The widening gap between what can be considered economic successes and the low quality of life that the majority of the population must endure, coupled with a super-concentration of national wealth in the hands of the elite and an economy based on resources that depends on big international companies and the situation on the world market, seem to have become the main social and economic prerequisites for the powerful protests that gripped Kazakhstan in January 2022.

Following a major transformation crisis after the collapse of the Soviet Union, Kazakhstan has been banking on developing the production and export of mineral resources, reviving its economy and achieving impressive successes – a trend supported by a wealth of mineral resources, numerous foreign investments and favorable economic conditions. situation in the world market. Yet average salaries and incomes in Kazakhstan lag significantly behind countries in Eastern Europe or Russia, which follow a similar development trajectory. In addition to low salaries and incomes, high unemployment (around 5%) and self-employment (as of 3rd quarter of 2021, Kazakhstan had 2.13 million self-employed workers) stand in the way of sustainable economic growth. The income of a large part of the population does not last more than from one payday to the next, which forces them to take out loans, thus increasing the debt burden of the population.

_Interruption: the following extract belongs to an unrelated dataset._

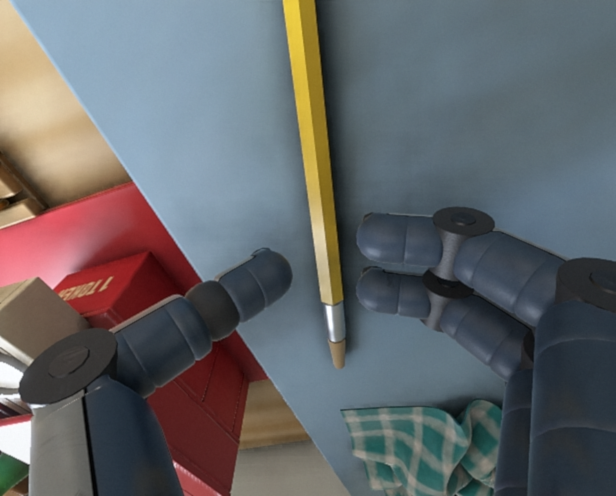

Kazakhstan’s uneven socio-economic development is particularly evident when disaggregated by region. Unemployment remains highest in southern Kazakhstan, Almaty and Shymkent, as well as in the Turkestan region. More than half of the self-employed are also concentrated in the south. On the other hand, Kazakhstan is facing a rather urgent housing problem. More than 2.5 million people, or 14% of the total population, need better housing. At the end of 2020, housing per capita was only 22.6 square meters. Again, broken down by region, the situation is the worst in the densely populated south. For example, per capita housing is 17 square meters in Jambyl region, 18.7 square meters in Turkestan region, 20.2 square meters in Amlaty region and 20 square meters in Almaty. Moreover, more than 40% of those who live in the big cities of Kazakhstan are tenants. The COVID-19 pandemic has exacerbated the situation for many Kazakhstanis. Loss of employment, illness and death of loved ones, rising prices of goods and services have only aggravated an already difficult socio-economic situation. For example, rental prices in Almaty increased by 30% in 2020-2021.

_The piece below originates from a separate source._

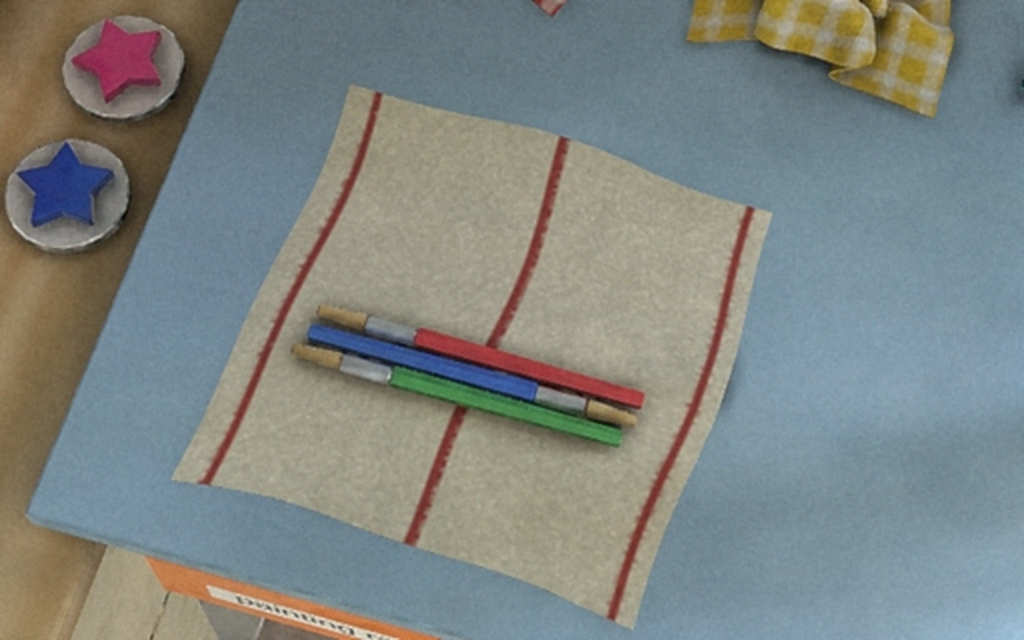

The three factors of civil activity: NGOs, blood ties and extremists

The January protests in Kazakhstan manifested a wide geographic reach while growing at a breakneck pace. For a few days, literally, rallies and riots spread across 10 regions, with some regional authorities losing control of the situation. The post-Soviet period in Kazakhstan saw the emergence of a number of network structures, those that served as the basis for the rapid self-organization of the population during the riots, nationwide.

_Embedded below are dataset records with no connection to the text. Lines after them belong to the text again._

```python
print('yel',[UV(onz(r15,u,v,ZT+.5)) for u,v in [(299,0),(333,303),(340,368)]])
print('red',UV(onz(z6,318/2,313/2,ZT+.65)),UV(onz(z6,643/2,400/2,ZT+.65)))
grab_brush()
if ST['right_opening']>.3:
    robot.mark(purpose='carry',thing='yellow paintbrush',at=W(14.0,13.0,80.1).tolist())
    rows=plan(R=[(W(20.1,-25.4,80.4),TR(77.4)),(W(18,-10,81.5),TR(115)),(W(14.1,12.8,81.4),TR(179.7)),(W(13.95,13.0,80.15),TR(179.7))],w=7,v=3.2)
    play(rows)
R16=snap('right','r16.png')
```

First, there is a network of non-governmental organizations, which have developed in all regions over the past 30 years. Government data suggests that some 22,000 NGOs were registered in Kazakhstan in 2020; among them, 16,000 were very active, involving hundreds of thousands of people in their activities.

Second, blood ties remain really strong in Kazakhstan, especially in the south and west, allowing for quick rallying of friends and all extended family in times of need.

Third, a network of underground Islamist groups has formed in Kazakhstan over the past 10 to 15 years. Some of them have been actively involved in attacks against law enforcement and authorities.

In addition, Kazakhstan has a large network of organized criminal and semi-criminal groups. Almaty and its region are plagued by crime, with one in four crimes in Kazakhstan committed there. In total, southern Kazakhstan, where the most violent riots took place,accounts for some 43% of crimes committed across the country. Almaty and Shymkent, the largest cities in the south, have the highest crime rates per capita.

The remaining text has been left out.